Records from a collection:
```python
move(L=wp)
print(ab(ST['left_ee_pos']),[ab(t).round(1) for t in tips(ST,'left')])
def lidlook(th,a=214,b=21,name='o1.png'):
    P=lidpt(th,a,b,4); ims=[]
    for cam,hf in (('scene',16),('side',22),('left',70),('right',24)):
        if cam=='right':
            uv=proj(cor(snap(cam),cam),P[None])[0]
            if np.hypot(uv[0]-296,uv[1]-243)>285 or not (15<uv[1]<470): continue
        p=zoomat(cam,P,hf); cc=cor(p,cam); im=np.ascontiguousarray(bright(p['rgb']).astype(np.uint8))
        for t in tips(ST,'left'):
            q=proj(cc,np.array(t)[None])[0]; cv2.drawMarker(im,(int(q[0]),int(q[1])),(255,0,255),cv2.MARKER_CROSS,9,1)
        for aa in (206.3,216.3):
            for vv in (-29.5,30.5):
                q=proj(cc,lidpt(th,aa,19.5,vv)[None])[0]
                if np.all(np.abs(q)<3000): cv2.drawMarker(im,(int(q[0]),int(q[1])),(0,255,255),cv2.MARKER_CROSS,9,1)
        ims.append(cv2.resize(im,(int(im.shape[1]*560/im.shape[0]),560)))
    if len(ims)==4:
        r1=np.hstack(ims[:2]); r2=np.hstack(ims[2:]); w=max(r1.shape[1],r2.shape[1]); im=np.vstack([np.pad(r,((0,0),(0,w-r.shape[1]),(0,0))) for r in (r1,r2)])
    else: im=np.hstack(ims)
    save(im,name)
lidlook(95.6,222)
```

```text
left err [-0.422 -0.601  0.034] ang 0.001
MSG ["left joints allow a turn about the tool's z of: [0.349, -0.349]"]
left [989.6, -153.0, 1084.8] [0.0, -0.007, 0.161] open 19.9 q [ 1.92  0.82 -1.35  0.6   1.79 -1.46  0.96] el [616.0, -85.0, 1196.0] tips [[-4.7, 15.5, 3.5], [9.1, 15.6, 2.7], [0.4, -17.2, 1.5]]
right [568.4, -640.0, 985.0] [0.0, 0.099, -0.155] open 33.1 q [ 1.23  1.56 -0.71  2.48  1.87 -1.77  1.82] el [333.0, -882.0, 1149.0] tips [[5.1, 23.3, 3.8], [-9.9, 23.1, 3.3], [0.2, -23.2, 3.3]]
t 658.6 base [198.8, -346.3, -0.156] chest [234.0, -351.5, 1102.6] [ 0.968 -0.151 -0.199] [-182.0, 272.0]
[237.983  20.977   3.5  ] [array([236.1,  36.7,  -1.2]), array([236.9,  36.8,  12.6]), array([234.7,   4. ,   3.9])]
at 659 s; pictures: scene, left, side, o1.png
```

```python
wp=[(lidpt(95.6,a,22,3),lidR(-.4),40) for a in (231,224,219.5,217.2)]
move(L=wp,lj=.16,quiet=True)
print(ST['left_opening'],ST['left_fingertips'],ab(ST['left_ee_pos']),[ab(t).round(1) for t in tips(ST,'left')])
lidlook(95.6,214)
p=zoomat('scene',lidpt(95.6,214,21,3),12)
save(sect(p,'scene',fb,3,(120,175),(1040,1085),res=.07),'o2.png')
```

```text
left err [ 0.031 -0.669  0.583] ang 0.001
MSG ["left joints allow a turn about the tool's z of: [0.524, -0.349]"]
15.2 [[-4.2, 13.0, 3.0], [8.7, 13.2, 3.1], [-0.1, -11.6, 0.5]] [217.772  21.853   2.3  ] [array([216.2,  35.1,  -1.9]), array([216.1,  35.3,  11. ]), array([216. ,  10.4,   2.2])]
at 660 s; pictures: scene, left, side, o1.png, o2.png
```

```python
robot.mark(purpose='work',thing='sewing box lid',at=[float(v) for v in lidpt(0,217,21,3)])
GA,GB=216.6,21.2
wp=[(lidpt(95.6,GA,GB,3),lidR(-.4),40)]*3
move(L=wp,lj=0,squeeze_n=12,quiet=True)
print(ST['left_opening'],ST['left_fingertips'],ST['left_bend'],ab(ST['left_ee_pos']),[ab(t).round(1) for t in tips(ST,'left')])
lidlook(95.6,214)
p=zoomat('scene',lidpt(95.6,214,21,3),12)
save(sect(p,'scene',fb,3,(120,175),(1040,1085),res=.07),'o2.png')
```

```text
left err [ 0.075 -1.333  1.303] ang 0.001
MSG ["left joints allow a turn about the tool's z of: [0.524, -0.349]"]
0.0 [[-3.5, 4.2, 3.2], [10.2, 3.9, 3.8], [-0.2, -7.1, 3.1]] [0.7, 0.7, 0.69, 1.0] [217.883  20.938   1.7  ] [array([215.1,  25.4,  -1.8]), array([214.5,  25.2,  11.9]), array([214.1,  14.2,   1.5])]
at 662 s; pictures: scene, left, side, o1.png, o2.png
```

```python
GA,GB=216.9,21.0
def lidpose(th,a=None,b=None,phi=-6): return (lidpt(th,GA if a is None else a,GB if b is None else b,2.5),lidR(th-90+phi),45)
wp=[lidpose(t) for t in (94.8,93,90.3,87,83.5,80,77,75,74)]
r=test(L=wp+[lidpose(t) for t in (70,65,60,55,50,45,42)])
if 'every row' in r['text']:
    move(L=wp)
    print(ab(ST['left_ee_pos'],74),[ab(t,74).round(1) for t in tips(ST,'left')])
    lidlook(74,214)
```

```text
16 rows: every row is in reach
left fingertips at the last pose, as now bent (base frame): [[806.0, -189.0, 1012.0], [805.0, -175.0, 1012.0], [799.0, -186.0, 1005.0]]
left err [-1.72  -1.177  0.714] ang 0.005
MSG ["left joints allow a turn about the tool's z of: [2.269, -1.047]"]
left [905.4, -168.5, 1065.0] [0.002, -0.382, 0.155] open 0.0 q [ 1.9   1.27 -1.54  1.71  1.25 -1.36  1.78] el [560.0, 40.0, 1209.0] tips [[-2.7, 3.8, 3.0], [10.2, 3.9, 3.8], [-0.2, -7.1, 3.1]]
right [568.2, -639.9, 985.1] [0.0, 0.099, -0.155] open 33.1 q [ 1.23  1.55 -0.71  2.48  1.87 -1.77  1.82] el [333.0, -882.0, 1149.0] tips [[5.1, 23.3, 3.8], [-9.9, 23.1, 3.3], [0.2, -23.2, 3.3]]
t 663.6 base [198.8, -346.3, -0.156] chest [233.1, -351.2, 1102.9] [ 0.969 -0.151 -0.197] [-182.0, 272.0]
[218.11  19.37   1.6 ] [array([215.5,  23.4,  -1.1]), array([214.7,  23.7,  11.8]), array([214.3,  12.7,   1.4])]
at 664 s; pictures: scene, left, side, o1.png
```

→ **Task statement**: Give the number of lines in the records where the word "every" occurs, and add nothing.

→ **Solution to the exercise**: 2